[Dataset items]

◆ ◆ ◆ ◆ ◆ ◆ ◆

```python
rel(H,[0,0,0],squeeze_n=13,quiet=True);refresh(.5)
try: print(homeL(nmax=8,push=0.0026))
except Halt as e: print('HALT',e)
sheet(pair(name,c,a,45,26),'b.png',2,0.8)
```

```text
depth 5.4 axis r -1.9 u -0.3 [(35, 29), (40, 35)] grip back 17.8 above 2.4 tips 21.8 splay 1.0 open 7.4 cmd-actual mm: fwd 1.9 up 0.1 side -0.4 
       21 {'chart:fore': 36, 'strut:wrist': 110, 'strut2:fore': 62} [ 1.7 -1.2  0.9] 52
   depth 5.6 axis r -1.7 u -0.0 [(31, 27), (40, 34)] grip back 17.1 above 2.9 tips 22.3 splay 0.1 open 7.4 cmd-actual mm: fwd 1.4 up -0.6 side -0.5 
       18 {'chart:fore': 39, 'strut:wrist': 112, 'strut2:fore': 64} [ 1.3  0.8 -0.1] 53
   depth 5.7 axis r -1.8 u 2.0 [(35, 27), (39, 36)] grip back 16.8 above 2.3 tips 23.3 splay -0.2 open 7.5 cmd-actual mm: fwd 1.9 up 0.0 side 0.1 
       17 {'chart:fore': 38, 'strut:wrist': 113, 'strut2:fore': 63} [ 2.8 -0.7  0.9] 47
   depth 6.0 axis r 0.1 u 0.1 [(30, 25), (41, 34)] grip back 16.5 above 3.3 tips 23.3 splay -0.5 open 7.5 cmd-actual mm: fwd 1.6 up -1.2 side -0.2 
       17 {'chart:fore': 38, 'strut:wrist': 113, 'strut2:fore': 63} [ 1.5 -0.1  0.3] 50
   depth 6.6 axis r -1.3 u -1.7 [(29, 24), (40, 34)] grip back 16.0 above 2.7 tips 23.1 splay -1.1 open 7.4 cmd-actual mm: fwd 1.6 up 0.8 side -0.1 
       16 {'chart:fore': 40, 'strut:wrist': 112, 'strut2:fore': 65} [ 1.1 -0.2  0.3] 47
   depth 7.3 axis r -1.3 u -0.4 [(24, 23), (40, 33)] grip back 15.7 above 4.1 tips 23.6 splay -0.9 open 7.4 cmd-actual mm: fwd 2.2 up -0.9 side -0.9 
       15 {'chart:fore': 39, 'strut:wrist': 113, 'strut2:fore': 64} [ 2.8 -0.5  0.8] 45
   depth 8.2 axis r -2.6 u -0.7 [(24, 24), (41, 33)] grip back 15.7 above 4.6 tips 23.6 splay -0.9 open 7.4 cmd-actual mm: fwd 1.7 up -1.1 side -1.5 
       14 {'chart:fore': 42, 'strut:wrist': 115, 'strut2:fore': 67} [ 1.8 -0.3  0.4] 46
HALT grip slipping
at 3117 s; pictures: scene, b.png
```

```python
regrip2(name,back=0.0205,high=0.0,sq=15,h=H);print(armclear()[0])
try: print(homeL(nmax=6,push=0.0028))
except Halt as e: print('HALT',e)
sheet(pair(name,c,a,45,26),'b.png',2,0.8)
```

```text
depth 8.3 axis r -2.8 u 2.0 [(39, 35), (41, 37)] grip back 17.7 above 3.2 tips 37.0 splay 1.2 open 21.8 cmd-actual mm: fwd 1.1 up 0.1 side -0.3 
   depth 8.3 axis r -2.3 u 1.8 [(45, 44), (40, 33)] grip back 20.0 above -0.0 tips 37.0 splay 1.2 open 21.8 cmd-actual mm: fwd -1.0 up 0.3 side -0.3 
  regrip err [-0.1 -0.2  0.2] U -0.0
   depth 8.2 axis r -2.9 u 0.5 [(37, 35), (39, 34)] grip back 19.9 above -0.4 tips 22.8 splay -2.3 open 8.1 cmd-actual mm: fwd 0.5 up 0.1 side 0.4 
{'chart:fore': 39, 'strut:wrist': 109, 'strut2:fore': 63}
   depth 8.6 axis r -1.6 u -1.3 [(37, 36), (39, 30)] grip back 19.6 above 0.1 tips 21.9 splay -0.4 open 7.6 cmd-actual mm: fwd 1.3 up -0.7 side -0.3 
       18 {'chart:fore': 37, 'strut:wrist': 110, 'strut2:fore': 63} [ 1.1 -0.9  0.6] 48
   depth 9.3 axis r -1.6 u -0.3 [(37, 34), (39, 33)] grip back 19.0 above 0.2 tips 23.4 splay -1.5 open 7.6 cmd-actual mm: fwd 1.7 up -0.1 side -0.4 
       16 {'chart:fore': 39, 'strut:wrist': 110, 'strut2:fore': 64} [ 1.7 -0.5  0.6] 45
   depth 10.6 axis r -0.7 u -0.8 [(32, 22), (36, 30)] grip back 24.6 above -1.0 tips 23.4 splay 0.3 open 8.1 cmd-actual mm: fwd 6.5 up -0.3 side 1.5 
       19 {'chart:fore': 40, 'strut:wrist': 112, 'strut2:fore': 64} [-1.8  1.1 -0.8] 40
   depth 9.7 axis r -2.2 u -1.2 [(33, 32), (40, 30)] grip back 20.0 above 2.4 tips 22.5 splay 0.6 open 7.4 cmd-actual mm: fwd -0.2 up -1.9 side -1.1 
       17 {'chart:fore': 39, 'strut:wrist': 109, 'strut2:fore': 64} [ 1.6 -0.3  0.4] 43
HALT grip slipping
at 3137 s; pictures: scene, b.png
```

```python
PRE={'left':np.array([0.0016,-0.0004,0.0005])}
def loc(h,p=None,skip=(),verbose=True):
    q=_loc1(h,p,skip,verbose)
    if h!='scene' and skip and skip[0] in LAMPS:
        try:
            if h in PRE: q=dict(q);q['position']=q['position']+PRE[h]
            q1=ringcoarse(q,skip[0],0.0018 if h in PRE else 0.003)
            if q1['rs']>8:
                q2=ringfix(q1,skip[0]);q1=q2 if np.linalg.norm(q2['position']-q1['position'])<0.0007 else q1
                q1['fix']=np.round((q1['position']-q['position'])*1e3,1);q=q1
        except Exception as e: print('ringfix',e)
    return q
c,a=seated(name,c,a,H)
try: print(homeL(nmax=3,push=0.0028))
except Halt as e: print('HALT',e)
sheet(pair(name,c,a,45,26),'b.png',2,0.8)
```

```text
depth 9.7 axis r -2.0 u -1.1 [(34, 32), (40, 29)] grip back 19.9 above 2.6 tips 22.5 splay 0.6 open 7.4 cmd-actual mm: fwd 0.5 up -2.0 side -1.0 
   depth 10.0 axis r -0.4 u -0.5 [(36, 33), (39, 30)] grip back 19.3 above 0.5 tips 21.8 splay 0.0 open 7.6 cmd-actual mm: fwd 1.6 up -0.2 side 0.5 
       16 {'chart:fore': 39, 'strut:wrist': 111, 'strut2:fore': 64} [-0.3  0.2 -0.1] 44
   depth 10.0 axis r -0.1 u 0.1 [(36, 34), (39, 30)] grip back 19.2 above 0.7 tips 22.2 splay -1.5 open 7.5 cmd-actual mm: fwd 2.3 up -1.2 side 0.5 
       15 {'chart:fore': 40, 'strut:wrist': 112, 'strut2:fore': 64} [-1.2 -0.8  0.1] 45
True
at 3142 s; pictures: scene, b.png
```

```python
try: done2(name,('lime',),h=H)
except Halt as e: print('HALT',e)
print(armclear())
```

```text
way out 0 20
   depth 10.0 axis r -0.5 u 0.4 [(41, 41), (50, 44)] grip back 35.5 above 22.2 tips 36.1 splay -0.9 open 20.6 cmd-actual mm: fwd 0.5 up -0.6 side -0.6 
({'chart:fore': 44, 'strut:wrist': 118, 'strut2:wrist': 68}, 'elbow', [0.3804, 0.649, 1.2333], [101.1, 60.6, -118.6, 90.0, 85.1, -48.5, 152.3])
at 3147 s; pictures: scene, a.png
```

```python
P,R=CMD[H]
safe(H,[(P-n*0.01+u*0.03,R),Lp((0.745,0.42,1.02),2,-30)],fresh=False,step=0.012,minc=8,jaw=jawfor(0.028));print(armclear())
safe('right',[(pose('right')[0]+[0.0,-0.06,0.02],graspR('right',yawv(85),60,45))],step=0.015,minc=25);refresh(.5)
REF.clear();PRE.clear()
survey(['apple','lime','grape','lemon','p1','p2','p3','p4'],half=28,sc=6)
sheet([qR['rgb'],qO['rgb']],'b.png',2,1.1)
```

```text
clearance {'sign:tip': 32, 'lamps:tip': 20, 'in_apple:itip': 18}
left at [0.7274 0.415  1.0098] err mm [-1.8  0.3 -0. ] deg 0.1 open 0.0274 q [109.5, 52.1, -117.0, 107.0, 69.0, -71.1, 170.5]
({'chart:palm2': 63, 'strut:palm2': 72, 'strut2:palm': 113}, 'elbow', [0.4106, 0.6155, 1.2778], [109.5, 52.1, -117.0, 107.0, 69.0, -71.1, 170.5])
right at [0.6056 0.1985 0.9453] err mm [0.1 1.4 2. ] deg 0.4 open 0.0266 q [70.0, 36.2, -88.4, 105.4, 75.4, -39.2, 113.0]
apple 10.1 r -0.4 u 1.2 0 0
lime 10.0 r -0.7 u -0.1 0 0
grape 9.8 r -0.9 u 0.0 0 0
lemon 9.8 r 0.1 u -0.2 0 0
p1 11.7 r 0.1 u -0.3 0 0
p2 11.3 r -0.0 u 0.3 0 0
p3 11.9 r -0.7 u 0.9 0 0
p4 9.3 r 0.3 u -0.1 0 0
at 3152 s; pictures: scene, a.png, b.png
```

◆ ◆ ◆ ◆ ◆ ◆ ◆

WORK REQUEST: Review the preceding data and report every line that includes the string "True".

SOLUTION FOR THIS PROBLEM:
rel(H,[0,0,0],squeeze_n=13,quiet=True);refresh(.5)
def loc(h,p=None,skip=(),verbose=True):
True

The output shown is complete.